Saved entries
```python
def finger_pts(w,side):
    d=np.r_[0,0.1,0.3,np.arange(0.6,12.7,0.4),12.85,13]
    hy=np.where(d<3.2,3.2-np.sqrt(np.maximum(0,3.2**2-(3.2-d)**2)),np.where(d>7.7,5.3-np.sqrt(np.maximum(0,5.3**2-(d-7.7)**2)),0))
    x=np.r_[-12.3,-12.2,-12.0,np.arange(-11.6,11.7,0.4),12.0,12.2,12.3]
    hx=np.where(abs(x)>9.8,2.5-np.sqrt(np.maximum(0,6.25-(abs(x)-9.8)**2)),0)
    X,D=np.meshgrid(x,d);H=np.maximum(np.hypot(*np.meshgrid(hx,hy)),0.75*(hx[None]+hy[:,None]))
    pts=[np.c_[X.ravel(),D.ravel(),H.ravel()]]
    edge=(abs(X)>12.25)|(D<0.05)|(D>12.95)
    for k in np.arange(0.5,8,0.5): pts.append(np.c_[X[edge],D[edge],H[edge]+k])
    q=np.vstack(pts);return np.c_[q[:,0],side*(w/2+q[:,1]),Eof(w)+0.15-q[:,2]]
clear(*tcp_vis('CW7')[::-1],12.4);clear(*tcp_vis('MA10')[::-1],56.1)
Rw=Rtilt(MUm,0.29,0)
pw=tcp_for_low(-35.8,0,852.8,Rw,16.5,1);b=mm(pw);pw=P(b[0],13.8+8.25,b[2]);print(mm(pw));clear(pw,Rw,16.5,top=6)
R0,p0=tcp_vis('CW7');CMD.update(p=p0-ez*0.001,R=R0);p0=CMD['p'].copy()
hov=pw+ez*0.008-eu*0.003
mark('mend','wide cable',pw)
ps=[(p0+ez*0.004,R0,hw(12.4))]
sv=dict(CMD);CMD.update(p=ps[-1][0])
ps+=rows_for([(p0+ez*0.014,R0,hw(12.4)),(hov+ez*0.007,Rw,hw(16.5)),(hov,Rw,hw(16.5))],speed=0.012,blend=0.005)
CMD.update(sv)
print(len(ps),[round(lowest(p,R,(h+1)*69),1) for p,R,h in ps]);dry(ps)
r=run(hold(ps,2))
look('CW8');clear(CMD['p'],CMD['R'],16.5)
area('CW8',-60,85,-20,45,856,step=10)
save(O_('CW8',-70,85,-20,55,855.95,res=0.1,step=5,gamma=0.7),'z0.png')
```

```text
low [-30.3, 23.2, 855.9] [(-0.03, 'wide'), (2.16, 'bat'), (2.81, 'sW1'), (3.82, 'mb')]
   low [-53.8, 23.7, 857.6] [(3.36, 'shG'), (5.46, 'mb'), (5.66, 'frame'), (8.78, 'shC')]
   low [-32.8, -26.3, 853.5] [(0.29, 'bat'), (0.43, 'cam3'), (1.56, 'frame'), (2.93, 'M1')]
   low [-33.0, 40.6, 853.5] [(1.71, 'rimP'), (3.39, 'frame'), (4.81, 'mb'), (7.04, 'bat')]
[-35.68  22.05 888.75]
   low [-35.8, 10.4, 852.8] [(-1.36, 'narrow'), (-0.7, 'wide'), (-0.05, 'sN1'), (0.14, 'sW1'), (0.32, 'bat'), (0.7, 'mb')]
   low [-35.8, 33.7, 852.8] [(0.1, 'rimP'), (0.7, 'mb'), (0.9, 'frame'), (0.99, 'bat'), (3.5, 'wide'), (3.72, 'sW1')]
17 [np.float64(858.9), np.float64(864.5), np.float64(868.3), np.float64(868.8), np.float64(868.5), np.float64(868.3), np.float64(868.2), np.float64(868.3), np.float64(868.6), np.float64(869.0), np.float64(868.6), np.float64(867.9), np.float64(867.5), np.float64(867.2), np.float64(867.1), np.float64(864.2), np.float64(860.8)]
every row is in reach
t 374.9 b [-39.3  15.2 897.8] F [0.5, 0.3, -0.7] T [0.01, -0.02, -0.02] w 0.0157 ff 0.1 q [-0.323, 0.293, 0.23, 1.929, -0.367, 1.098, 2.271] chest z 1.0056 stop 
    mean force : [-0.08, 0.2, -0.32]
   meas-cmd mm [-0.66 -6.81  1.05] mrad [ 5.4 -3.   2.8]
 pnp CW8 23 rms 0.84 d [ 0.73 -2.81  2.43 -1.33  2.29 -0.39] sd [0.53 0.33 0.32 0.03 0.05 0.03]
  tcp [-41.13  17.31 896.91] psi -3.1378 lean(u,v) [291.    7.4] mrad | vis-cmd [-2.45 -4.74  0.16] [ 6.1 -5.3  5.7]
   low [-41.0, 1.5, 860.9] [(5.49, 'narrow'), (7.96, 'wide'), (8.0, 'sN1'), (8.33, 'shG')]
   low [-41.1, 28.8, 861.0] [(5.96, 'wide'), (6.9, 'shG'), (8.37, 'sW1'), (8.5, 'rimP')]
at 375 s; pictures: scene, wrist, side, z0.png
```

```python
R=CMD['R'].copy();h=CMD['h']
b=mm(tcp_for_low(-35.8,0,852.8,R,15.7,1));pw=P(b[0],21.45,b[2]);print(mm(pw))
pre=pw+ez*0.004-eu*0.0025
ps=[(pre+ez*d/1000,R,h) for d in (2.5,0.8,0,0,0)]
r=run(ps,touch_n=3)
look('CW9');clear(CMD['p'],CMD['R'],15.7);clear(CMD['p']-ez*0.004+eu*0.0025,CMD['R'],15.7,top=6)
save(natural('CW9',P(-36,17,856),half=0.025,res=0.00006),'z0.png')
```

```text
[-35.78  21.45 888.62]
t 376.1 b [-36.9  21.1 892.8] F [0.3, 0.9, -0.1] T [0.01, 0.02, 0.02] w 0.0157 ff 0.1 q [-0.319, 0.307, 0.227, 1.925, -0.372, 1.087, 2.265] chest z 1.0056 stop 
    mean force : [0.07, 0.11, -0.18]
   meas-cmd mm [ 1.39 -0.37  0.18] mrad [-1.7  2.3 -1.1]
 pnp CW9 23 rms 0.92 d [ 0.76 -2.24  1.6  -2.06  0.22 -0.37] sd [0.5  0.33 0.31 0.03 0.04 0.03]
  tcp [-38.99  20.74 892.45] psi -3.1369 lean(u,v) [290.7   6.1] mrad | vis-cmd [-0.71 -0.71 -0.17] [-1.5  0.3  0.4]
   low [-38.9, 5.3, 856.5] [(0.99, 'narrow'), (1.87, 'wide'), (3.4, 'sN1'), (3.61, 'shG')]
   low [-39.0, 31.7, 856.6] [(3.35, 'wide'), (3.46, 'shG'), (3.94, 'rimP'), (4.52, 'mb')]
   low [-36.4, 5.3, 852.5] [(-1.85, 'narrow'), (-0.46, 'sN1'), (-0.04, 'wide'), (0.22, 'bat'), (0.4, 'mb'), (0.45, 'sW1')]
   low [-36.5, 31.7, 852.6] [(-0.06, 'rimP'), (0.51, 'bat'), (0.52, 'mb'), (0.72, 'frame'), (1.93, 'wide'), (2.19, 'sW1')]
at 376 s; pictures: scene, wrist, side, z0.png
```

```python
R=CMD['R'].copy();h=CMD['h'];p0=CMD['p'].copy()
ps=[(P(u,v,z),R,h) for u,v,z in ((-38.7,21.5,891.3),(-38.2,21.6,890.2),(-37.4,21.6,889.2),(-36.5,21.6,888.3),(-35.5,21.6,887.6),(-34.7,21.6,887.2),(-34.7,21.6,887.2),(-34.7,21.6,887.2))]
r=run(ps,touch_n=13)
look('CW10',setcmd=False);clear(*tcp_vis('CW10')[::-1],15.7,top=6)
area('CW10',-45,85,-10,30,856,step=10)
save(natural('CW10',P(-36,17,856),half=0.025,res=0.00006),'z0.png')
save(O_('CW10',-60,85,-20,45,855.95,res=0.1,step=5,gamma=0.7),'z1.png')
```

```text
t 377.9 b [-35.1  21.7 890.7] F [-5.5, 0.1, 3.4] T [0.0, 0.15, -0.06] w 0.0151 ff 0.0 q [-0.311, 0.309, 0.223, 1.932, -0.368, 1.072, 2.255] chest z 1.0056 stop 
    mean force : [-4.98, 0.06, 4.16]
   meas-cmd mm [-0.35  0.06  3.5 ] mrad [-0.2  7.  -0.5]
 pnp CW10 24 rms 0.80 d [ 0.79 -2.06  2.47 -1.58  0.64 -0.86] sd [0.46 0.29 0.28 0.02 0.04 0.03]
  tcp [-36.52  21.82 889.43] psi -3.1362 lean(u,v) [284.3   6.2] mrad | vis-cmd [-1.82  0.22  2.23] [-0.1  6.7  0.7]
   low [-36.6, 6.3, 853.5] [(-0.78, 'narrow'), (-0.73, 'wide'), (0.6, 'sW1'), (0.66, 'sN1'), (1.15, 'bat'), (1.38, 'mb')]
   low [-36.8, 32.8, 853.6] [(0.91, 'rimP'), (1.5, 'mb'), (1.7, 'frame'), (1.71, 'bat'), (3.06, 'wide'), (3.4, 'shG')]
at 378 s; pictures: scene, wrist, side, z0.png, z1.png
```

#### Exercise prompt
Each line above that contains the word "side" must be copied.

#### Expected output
def finger_pts(w,side):
    q=np.vstack(pts);return np.c_[q[:,0],side*(w/2+q[:,1]),Eof(w)+0.15-q[:,2]]
at 375 s; pictures: scene, wrist, side, z0.png
at 376 s; pictures: scene, wrist, side, z0.png
at 378 s; pictures: scene, wrist, side, z0.png, z1.png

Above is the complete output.